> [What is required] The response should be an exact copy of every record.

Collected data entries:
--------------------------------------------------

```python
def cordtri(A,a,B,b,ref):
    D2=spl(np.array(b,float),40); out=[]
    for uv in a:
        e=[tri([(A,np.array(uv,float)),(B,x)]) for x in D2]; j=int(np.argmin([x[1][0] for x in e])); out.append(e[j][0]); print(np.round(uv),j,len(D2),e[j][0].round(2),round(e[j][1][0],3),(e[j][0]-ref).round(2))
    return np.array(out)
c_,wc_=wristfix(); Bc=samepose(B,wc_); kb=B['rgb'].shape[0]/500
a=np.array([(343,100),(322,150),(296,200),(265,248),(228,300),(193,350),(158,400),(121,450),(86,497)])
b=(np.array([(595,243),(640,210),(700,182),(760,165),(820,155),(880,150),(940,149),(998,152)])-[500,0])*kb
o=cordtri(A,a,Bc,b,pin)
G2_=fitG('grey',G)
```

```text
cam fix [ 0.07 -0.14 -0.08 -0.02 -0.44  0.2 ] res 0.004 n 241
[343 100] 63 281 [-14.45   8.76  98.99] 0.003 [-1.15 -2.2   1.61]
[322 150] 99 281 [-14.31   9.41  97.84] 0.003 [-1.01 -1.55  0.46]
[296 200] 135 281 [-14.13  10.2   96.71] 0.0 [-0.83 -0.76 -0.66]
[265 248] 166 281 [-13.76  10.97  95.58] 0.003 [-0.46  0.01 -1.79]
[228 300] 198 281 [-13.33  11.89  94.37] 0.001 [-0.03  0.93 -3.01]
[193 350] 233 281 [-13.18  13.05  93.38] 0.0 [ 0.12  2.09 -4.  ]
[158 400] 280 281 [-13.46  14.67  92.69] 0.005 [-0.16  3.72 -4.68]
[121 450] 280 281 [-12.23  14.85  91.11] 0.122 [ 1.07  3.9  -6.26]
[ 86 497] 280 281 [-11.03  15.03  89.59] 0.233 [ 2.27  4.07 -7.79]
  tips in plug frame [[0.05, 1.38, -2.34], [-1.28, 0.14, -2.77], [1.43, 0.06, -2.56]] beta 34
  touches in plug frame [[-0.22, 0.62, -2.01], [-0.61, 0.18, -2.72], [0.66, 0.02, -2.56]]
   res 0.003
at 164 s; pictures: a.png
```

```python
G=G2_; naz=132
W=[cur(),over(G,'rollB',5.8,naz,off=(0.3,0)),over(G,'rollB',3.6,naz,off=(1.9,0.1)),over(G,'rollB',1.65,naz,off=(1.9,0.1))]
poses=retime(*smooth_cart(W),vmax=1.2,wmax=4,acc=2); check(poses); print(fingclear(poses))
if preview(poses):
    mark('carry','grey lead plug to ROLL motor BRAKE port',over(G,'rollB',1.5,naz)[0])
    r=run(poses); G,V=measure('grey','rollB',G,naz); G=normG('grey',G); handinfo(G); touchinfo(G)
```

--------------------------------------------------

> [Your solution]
```python
def cordtri(A,a,B,b,ref):
    D2=spl(np.array(b,float),40); out=[]
    for uv in a:
        e=[tri([(A,np.array(uv,float)),(B,x)]) for x in D2]; j=int(np.argmin([x[1][0] for x in e])); out.append(e[j][0]); print(np.round(uv),j,len(D2),e[j][0].round(2),round(e[j][1][0],3),(e[j][0]-ref).round(2))
    return np.array(out)
c_,wc_=wristfix(); Bc=samepose(B,wc_); kb=B['rgb'].shape[0]/500
a=np.array([(343,100),(322,150),(296,200),(265,248),(228,300),(193,350),(158,400),(121,450),(86,497)])
b=(np.array([(595,243),(640,210),(700,182),(760,165),(820,155),(880,150),(940,149),(998,152)])-[500,0])*kb
o=cordtri(A,a,Bc,b,pin)
G2_=fitG('grey',G)
```

```text
cam fix [ 0.07 -0.14 -0.08 -0.02 -0.44  0.2 ] res 0.004 n 241
[343 100] 63 281 [-14.45   8.76  98.99] 0.003 [-1.15 -2.2   1.61]
[322 150] 99 281 [-14.31   9.41  97.84] 0.003 [-1.01 -1.55  0.46]
[296 200] 135 281 [-14.13  10.2   96.71] 0.0 [-0.83 -0.76 -0.66]
[265 248] 166 281 [-13.76  10.97  95.58] 0.003 [-0.46  0.01 -1.79]
[228 300] 198 281 [-13.33  11.89  94.37] 0.001 [-0.03  0.93 -3.01]
[193 350] 233 281 [-13.18  13.05  93.38] 0.0 [ 0.12  2.09 -4.  ]
[158 400] 280 281 [-13.46  14.67  92.69] 0.005 [-0.16  3.72 -4.68]
[121 450] 280 281 [-12.23  14.85  91.11] 0.122 [ 1.07  3.9  -6.26]
[ 86 497] 280 281 [-11.03  15.03  89.59] 0.233 [ 2.27  4.07 -7.79]
  tips in plug frame [[0.05, 1.38, -2.34], [-1.28, 0.14, -2.77], [1.43, 0.06, -2.56]] beta 34
  touches in plug frame [[-0.22, 0.62, -2.01], [-0.61, 0.18, -2.72], [0.66, 0.02, -2.56]]
   res 0.003
at 164 s; pictures: a.png
```

```python
G=G2_; naz=132
W=[cur(),over(G,'rollB',5.8,naz,off=(0.3,0)),over(G,'rollB',3.6,naz,off=(1.9,0.1)),over(G,'rollB',1.65,naz,off=(1.9,0.1))]
poses=retime(*smooth_cart(W),vmax=1.2,wmax=4,acc=2); check(poses); print(fingclear(poses))
if preview(poses):
    mark('carry','grey lead plug to ROLL motor BRAKE port',over(G,'rollB',1.5,naz)[0])
    r=run(poses); G,V=measure('grey','rollB',G,naz); G=normG('grey',G); handinfo(G); touchinfo(G)
```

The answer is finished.